"The best laid plans of mice & (wo)men "
I was obsessed with jumping thru doctoral hoops.....performing what my committee had asked of me without question. I put my life on hold.....told friends and family we would catch up in future days. I chose daily what I had time for: work, social life, family, attending Dharma teachings, going to the gym, tending to my pets, and school. I asked workmates to excuse the sleepiness because I was up writing. All of this was unfair and selfish. I wonder though, what other way was there?? I am not blessed with a significant other who could provide while I treated my PhD as a fulltime job.
Well, now what? ......I've been asking myself that same question for the last two weeks. As you read previously, I was told my comps were not satisfactory....and that I had two weeks to rewrite them. Because I thought my comps were done, and I had bills to pay....I accepted a new position and timed it so my start date would be after my comps were due. After I got the news that I would be rewriting my comps, I realized my first two weeks in the new job were going to be rather stressful!! But hey.......it was only two weeks, right? Ease into the new job responsibilities and spend everyother waking hour rewriting my comps was the plan.
This is where "the plan" went "awry". Eight days into rewriting the comps, on the way to work, I was rear-ended. My little dependable jeep (over 100,000 miles) only suffered damage to the rear left quarter panel and a flat tire. The guy who hit me? His front-end was all smashed in. When he hit me, his car went under my back end and lifted me up......threw my little jeep about 3 car lengths and whipped my around facing the other way. I wasn't hurt all that bad. No real injuries other than a huge knot on my head, bruises on my leg, hip, rib and arm. I was very fortunate.

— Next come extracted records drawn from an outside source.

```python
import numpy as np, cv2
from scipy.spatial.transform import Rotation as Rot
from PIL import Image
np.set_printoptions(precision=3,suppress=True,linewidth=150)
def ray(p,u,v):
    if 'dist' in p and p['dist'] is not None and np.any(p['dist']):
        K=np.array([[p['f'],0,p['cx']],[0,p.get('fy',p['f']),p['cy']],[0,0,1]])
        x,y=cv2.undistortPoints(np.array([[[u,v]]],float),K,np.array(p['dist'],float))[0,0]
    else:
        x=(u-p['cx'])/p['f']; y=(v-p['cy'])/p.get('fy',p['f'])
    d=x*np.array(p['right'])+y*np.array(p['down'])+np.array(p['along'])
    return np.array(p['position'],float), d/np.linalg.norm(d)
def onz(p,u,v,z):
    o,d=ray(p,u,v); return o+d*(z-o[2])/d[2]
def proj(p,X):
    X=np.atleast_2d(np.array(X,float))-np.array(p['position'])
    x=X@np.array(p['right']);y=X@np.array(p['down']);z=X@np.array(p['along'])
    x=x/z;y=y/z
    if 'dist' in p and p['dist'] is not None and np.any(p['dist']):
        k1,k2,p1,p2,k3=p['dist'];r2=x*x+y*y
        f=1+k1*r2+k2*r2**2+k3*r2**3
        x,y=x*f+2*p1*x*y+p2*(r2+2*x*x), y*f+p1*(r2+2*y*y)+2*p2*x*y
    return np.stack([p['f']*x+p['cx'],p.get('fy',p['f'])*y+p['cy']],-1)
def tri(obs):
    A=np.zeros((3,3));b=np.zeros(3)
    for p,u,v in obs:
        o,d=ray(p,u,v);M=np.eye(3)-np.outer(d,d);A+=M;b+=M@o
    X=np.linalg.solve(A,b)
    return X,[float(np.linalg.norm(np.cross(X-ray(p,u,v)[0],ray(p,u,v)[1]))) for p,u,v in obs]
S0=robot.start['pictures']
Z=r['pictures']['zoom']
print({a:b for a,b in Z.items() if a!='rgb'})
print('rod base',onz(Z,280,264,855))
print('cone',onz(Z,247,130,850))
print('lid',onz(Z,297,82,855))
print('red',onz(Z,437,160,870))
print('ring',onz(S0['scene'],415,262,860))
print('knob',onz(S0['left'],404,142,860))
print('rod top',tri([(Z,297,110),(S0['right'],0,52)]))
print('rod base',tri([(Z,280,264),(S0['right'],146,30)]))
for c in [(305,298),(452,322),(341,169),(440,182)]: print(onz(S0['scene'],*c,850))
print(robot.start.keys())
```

My new employment was kind and understanding enough to give me time off. I laid in bed for a few days trying to nurse my migraine headaches, and sore body. All the while, knowing the time was ticking away against me regarding my comps. Now, without going into detail, lets just say the attitude of my committee chair concerning my inital comps was less than warm and caring. The supposed relationship that exists between a candidate and their mentor, committee chair did not exist. In fact, when I submitted my comps the first time, she was no where to be found for over a week. She didn't respond to email or voicemails I left asking if she received them. After a week, I resent them to the rest of my committee and asked if they knew what was up with Dr. XXX?? Lo and behold, out of the woodwork comes a response from her stating: I'm sorry I haven't responded, Ive been recovering from surgery, thank you for sending them to the rest of the committee.
Throughout the whole process, her behavior was rude and condescending. I listened to her comments about other professors, learners and the school overall. After my accident, I didn't think calling her was a good decision. I figured she would just think I was looking for an extension or trying to buy more time. Silly me.....I actually thought I would be fine... up and writing and have them done by the deadline.
The Tuesday nite (day 14), the deadline, came and went. Try as I did, I wasn't able to finish them...so I did the next best thing and called my committee chair. I left a message on her answering machine stating the circumstance and that I would do my best to get them to her by midnight Wednesday. Long story short...... No notice from her....no sympathy for my accident....she called to let me know I've been disenrolled from the university. Of course its under appeal. Of course I have done my research and found out that I am not alone in this situation. Apparently, there are many PhD candidates that have also paid their 40K, done the work, obtained high GPA (4.0 for me)....and somehow managed to fail their comps.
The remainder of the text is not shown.